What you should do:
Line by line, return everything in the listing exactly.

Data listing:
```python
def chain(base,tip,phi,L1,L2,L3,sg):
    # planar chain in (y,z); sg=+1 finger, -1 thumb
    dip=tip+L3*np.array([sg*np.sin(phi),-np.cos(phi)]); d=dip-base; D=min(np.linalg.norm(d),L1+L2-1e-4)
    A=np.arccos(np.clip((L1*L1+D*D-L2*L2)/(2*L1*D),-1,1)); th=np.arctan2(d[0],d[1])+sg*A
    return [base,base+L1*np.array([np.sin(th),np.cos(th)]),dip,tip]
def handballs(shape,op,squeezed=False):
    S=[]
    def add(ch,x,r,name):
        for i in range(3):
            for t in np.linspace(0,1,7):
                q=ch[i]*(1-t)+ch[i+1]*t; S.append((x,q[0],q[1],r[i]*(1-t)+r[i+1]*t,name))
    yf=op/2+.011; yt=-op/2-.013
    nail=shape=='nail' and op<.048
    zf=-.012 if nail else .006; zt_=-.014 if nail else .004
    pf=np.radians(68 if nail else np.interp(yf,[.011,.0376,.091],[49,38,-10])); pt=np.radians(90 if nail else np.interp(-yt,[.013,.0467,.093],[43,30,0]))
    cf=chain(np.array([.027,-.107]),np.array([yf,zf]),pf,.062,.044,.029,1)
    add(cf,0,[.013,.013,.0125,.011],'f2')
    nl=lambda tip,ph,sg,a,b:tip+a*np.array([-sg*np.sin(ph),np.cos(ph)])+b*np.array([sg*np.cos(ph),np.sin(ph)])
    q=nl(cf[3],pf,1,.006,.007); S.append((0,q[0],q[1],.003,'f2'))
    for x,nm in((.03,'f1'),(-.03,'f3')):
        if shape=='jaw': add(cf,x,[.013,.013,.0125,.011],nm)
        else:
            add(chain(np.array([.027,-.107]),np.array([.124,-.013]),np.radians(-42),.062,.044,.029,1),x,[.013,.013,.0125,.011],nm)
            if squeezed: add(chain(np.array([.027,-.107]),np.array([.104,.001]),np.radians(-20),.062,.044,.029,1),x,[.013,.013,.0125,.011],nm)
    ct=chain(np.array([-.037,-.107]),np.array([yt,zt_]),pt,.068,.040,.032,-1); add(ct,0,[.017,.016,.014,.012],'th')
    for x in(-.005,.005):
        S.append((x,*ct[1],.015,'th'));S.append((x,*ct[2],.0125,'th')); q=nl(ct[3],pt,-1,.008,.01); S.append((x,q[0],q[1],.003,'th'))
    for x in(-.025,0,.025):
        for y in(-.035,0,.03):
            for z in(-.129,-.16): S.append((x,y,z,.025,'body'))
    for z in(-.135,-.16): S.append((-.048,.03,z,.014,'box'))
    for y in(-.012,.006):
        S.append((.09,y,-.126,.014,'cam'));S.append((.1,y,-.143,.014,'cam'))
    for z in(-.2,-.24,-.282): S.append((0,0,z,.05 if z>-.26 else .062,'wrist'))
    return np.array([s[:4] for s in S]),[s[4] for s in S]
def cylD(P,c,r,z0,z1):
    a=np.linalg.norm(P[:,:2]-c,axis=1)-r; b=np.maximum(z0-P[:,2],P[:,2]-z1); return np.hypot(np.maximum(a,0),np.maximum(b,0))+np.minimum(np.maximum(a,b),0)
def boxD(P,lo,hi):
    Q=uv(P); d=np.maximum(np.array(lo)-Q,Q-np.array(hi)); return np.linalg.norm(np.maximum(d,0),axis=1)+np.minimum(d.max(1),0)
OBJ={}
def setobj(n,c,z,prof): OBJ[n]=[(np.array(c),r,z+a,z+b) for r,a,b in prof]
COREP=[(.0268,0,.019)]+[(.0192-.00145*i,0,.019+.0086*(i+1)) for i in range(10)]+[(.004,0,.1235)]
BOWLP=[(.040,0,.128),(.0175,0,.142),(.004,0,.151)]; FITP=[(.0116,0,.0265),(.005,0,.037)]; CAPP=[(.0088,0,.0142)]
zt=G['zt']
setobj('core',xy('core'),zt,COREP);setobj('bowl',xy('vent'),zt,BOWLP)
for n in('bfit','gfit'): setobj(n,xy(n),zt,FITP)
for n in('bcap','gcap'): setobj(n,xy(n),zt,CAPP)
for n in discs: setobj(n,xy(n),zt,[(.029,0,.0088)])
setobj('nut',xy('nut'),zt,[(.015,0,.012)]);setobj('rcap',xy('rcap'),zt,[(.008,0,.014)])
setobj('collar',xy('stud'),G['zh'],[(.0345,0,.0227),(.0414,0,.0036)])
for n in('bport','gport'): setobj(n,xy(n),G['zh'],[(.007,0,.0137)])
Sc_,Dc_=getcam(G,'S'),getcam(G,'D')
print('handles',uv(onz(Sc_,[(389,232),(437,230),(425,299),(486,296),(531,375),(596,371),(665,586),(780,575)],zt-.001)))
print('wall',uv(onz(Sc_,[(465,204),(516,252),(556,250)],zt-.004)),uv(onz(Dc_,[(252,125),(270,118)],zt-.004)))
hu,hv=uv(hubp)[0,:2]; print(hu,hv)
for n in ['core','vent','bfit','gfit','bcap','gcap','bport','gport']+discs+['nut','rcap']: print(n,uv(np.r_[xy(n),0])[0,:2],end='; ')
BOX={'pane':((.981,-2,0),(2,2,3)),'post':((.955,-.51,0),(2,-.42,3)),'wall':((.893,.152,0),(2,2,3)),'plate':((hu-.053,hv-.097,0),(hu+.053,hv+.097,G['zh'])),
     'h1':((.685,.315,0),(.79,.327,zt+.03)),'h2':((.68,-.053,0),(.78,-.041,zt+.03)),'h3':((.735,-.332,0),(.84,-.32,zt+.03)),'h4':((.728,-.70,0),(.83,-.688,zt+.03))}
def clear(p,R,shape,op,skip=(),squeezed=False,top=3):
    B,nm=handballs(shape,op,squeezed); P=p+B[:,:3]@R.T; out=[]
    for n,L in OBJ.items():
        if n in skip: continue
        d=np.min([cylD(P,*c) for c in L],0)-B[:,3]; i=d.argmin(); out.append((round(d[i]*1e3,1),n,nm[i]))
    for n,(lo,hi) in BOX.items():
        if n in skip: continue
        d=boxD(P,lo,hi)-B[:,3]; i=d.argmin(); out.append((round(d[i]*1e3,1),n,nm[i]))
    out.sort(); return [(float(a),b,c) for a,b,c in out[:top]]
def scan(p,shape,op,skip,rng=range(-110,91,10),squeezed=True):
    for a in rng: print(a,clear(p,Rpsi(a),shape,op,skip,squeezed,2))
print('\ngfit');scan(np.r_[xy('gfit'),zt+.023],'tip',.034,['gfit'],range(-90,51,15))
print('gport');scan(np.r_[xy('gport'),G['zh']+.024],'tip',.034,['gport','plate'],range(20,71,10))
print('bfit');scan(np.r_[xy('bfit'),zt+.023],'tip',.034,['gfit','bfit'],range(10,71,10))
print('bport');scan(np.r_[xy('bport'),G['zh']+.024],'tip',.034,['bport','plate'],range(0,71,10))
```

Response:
```python
def chain(base,tip,phi,L1,L2,L3,sg):
    # planar chain in (y,z); sg=+1 finger, -1 thumb
    dip=tip+L3*np.array([sg*np.sin(phi),-np.cos(phi)]); d=dip-base; D=min(np.linalg.norm(d),L1+L2-1e-4)
    A=np.arccos(np.clip((L1*L1+D*D-L2*L2)/(2*L1*D),-1,1)); th=np.arctan2(d[0],d[1])+sg*A
    return [base,base+L1*np.array([np.sin(th),np.cos(th)]),dip,tip]
def handballs(shape,op,squeezed=False):
    S=[]
    def add(ch,x,r,name):
        for i in range(3):
            for t in np.linspace(0,1,7):
                q=ch[i]*(1-t)+ch[i+1]*t; S.append((x,q[0],q[1],r[i]*(1-t)+r[i+1]*t,name))
    yf=op/2+.011; yt=-op/2-.013
    nail=shape=='nail' and op<.048
    zf=-.012 if nail else .006; zt_=-.014 if nail else .004
    pf=np.radians(68 if nail else np.interp(yf,[.011,.0376,.091],[49,38,-10])); pt=np.radians(90 if nail else np.interp(-yt,[.013,.0467,.093],[43,30,0]))
    cf=chain(np.array([.027,-.107]),np.array([yf,zf]),pf,.062,.044,.029,1)
    add(cf,0,[.013,.013,.0125,.011],'f2')
    nl=lambda tip,ph,sg,a,b:tip+a*np.array([-sg*np.sin(ph),np.cos(ph)])+b*np.array([sg*np.cos(ph),np.sin(ph)])
    q=nl(cf[3],pf,1,.006,.007); S.append((0,q[0],q[1],.003,'f2'))
    for x,nm in((.03,'f1'),(-.03,'f3')):
        if shape=='jaw': add(cf,x,[.013,.013,.0125,.011],nm)
        else:
            add(chain(np.array([.027,-.107]),np.array([.124,-.013]),np.radians(-42),.062,.044,.029,1),x,[.013,.013,.0125,.011],nm)
            if squeezed: add(chain(np.array([.027,-.107]),np.array([.104,.001]),np.radians(-20),.062,.044,.029,1),x,[.013,.013,.0125,.011],nm)
    ct=chain(np.array([-.037,-.107]),np.array([yt,zt_]),pt,.068,.040,.032,-1); add(ct,0,[.017,.016,.014,.012],'th')
    for x in(-.005,.005):
        S.append((x,*ct[1],.015,'th'));S.append((x,*ct[2],.0125,'th')); q=nl(ct[3],pt,-1,.008,.01); S.append((x,q[0],q[1],.003,'th'))
    for x in(-.025,0,.025):
        for y in(-.035,0,.03):
            for z in(-.129,-.16): S.append((x,y,z,.025,'body'))
    for z in(-.135,-.16): S.append((-.048,.03,z,.014,'box'))
    for y in(-.012,.006):
        S.append((.09,y,-.126,.014,'cam'));S.append((.1,y,-.143,.014,'cam'))
    for z in(-.2,-.24,-.282): S.append((0,0,z,.05 if z>-.26 else .062,'wrist'))
    return np.array([s[:4] for s in S]),[s[4] for s in S]
def cylD(P,c,r,z0,z1):
    a=np.linalg.norm(P[:,:2]-c,axis=1)-r; b=np.maximum(z0-P[:,2],P[:,2]-z1); return np.hypot(np.maximum(a,0),np.maximum(b,0))+np.minimum(np.maximum(a,b),0)
def boxD(P,lo,hi):
    Q=uv(P); d=np.maximum(np.array(lo)-Q,Q-np.array(hi)); return np.linalg.norm(np.maximum(d,0),axis=1)+np.minimum(d.max(1),0)
OBJ={}
def setobj(n,c,z,prof): OBJ[n]=[(np.array(c),r,z+a,z+b) for r,a,b in prof]
COREP=[(.0268,0,.019)]+[(.0192-.00145*i,0,.019+.0086*(i+1)) for i in range(10)]+[(.004,0,.1235)]
BOWLP=[(.040,0,.128),(.0175,0,.142),(.004,0,.151)]; FITP=[(.0116,0,.0265),(.005,0,.037)]; CAPP=[(.0088,0,.0142)]
zt=G['zt']
setobj('core',xy('core'),zt,COREP);setobj('bowl',xy('vent'),zt,BOWLP)
for n in('bfit','gfit'): setobj(n,xy(n),zt,FITP)
for n in('bcap','gcap'): setobj(n,xy(n),zt,CAPP)
for n in discs: setobj(n,xy(n),zt,[(.029,0,.0088)])
setobj('nut',xy('nut'),zt,[(.015,0,.012)]);setobj('rcap',xy('rcap'),zt,[(.008,0,.014)])
setobj('collar',xy('stud'),G['zh'],[(.0345,0,.0227),(.0414,0,.0036)])
for n in('bport','gport'): setobj(n,xy(n),G['zh'],[(.007,0,.0137)])
Sc_,Dc_=getcam(G,'S'),getcam(G,'D')
print('handles',uv(onz(Sc_,[(389,232),(437,230),(425,299),(486,296),(531,375),(596,371),(665,586),(780,575)],zt-.001)))
print('wall',uv(onz(Sc_,[(465,204),(516,252),(556,250)],zt-.004)),uv(onz(Dc_,[(252,125),(270,118)],zt-.004)))
hu,hv=uv(hubp)[0,:2]; print(hu,hv)
for n in ['core','vent','bfit','gfit','bcap','gcap','bport','gport']+discs+['nut','rcap']: print(n,uv(np.r_[xy(n),0])[0,:2],end='; ')
BOX={'pane':((.981,-2,0),(2,2,3)),'post':((.955,-.51,0),(2,-.42,3)),'wall':((.893,.152,0),(2,2,3)),'plate':((hu-.053,hv-.097,0),(hu+.053,hv+.097,G['zh'])),
     'h1':((.685,.315,0),(.79,.327,zt+.03)),'h2':((.68,-.053,0),(.78,-.041,zt+.03)),'h3':((.735,-.332,0),(.84,-.32,zt+.03)),'h4':((.728,-.70,0),(.83,-.688,zt+.03))}
def clear(p,R,shape,op,skip=(),squeezed=False,top=3):
    B,nm=handballs(shape,op,squeezed); P=p+B[:,:3]@R.T; out=[]
    for n,L in OBJ.items():
        if n in skip: continue
        d=np.min([cylD(P,*c) for c in L],0)-B[:,3]; i=d.argmin(); out.append((round(d[i]*1e3,1),n,nm[i]))
    for n,(lo,hi) in BOX.items():
        if n in skip: continue
        d=boxD(P,lo,hi)-B[:,3]; i=d.argmin(); out.append((round(d[i]*1e3,1),n,nm[i]))
    out.sort(); return [(float(a),b,c) for a,b,c in out[:top]]
def scan(p,shape,op,skip,rng=range(-110,91,10),squeezed=True):
    for a in rng: print(a,clear(p,Rpsi(a),shape,op,skip,squeezed,2))
print('\ngfit');scan(np.r_[xy('gfit'),zt+.023],'tip',.034,['gfit'],range(-90,51,15))
print('gport');scan(np.r_[xy('gport'),G['zh']+.024],'tip',.034,['gport','plate'],range(20,71,10))
print('bfit');scan(np.r_[xy('bfit'),zt+.023],'tip',.034,['gfit','bfit'],range(10,71,10))
print('bport');scan(np.r_[xy('bport'),G['zh']+.024],'tip',.034,['bport','plate'],range(0,71,10))
```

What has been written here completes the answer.